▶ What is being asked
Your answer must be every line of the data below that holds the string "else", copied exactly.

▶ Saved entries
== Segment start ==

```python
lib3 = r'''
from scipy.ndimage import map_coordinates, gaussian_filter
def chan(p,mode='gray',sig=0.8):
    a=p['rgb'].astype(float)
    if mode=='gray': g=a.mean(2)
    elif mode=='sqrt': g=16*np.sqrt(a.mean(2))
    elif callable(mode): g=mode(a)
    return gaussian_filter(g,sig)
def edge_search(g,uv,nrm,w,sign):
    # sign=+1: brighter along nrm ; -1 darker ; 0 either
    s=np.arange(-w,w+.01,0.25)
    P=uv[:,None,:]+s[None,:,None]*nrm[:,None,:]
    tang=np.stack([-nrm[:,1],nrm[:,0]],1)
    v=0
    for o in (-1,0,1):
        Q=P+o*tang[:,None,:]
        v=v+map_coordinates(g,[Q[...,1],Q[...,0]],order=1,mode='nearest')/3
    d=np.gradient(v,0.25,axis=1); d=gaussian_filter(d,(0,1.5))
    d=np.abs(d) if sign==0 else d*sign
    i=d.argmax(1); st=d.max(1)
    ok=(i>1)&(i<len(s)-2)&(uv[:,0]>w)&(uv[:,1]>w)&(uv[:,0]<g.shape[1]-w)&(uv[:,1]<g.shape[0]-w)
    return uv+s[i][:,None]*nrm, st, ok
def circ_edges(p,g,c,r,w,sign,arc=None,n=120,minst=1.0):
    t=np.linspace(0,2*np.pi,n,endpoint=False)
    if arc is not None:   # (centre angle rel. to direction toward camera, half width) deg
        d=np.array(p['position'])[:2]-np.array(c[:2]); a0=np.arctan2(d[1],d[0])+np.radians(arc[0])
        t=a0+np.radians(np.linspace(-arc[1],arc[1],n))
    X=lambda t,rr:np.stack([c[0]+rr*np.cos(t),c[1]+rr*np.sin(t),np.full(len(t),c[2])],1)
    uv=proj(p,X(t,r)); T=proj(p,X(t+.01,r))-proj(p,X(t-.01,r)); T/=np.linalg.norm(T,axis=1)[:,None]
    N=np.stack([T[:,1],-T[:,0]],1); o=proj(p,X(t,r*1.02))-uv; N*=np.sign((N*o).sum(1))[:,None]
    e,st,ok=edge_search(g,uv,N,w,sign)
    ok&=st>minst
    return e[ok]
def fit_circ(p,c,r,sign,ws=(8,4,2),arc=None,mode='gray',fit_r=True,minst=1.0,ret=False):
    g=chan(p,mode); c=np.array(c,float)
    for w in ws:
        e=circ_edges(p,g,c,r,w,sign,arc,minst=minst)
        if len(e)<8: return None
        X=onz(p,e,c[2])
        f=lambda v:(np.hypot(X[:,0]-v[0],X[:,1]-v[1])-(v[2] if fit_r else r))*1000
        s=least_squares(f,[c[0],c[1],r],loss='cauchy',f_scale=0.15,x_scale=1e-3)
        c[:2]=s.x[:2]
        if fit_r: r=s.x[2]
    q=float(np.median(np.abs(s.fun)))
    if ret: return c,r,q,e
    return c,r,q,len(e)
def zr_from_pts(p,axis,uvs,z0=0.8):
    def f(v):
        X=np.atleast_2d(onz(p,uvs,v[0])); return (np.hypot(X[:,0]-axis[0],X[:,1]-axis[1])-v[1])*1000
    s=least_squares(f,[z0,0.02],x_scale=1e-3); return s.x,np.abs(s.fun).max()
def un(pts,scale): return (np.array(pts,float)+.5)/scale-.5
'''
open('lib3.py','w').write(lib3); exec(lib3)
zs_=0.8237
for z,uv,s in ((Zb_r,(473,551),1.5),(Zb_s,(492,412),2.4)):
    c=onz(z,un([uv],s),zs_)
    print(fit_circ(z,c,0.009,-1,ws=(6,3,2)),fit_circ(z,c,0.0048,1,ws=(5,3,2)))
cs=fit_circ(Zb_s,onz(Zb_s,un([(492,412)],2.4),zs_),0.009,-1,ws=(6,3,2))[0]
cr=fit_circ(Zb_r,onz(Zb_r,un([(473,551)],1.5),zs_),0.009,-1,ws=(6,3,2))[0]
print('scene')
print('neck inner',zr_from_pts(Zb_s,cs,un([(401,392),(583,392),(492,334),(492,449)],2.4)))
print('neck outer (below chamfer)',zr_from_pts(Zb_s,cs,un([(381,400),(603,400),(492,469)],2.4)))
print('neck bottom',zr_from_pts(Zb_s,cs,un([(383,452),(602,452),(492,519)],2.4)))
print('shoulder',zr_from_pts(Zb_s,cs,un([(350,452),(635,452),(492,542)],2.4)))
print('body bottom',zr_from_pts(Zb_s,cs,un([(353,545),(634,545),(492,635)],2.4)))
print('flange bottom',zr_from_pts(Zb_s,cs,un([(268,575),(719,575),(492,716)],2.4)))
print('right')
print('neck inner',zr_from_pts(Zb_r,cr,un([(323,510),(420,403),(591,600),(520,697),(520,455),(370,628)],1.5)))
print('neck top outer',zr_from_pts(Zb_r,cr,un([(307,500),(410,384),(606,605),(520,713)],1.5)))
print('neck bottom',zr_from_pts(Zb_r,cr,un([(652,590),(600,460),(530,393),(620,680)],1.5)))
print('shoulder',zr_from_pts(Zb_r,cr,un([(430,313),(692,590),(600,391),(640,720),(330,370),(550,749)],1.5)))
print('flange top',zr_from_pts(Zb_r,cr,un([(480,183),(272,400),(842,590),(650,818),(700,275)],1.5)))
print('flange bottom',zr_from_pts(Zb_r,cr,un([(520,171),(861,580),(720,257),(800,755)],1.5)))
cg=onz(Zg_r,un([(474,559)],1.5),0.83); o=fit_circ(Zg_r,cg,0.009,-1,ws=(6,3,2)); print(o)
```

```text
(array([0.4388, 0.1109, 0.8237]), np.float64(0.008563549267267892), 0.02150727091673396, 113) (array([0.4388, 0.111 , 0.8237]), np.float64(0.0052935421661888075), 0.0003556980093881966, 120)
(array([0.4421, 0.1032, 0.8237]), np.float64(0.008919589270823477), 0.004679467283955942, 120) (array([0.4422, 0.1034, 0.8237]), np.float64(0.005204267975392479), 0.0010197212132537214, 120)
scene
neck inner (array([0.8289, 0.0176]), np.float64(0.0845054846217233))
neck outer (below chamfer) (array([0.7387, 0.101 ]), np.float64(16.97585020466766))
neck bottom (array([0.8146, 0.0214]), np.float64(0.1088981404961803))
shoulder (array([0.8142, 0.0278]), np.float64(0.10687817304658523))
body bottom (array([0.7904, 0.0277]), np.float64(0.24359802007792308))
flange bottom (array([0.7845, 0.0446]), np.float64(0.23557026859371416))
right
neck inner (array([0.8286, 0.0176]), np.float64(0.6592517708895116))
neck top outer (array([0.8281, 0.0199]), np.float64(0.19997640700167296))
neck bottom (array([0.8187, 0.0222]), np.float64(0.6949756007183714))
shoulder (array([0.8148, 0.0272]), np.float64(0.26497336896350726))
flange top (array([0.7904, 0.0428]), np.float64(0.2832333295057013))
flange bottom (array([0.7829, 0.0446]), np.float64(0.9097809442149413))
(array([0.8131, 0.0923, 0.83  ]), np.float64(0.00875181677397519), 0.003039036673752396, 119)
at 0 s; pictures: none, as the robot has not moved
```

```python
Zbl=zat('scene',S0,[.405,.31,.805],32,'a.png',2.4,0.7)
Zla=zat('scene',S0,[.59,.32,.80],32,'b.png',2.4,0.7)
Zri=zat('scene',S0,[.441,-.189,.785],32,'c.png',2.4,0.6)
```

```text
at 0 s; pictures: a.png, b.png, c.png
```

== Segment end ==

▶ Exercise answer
    d=np.abs(d) if sign==0 else d*sign
        f=lambda v:(np.hypot(X[:,0]-v[0],X[:,1]-v[1])-(v[2] if fit_r else r))*1000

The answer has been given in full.